They Wanted War

By Otto D. Toliscbus

$3.00
REYNAL & HITCHCOCK
IF the Government ever starts a propaganda service for preparedness, it might well begin by reprinting Chapter XIII of this book. The title is ‘The Organization of the Fifth Columns. In methodical fashion Mr. Tolischus describes the apparatus whereby every German, no matter where he lives, is regarded as a National Socialist. The German abroad is carefully watched by a mammoth agency under Bohle. And woe betide him if he refuses to be ‘coördinated.’ The least punishment would be boycott. Even those who have taken out foreign citizenship cannot escape Nazi attention. They are called Volksdeutsche, and they must keep away from the melting pot, so as to be ready to join autonomous racial units when the time comes tor Hitler to ‘liberate’ the country which gives them hospitality.
Mr. Tolischus, who is one of the most painstaking and conscientious of our newspaper correspondents, ferrets the details of organization out of this and every other aspect of Nazi activity.
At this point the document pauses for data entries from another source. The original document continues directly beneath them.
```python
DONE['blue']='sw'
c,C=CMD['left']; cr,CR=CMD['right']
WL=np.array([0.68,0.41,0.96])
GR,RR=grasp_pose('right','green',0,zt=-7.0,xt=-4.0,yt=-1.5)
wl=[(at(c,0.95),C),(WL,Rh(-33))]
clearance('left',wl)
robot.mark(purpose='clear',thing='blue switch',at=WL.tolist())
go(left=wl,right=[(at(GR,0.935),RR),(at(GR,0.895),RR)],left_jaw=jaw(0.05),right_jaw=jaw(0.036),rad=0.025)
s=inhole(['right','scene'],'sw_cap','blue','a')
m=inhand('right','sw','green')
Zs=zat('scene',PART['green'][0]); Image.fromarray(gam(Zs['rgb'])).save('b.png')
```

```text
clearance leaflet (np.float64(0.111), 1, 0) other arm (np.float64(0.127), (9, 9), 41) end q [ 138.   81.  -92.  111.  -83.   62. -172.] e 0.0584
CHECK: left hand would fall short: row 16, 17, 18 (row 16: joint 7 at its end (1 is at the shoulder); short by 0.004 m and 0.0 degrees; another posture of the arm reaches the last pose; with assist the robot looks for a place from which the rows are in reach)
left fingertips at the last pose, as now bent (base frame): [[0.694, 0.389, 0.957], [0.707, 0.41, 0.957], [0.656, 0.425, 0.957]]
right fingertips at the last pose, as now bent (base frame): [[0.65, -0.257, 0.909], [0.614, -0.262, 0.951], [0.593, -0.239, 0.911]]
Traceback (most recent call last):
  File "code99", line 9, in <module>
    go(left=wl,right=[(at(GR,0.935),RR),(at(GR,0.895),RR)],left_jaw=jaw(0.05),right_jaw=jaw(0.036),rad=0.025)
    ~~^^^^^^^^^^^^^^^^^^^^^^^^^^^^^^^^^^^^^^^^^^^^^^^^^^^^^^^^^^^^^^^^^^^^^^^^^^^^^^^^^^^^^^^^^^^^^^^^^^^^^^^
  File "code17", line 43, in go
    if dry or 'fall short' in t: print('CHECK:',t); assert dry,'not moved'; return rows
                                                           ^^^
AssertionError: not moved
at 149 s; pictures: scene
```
No wonder the Nazis got rid of him. A ‘chiel amang you taking notes’ is bad enough, but a reporter with Mr. Tolischus’s unflagging zeal with question and pencil must have been quite intolerable. This is the conclusion of the Tolischus survey: that the Nazis have made Germany ‘by all odds the most formidable, ruthless, determined, and ambitious instrument of power the world has ever seen.’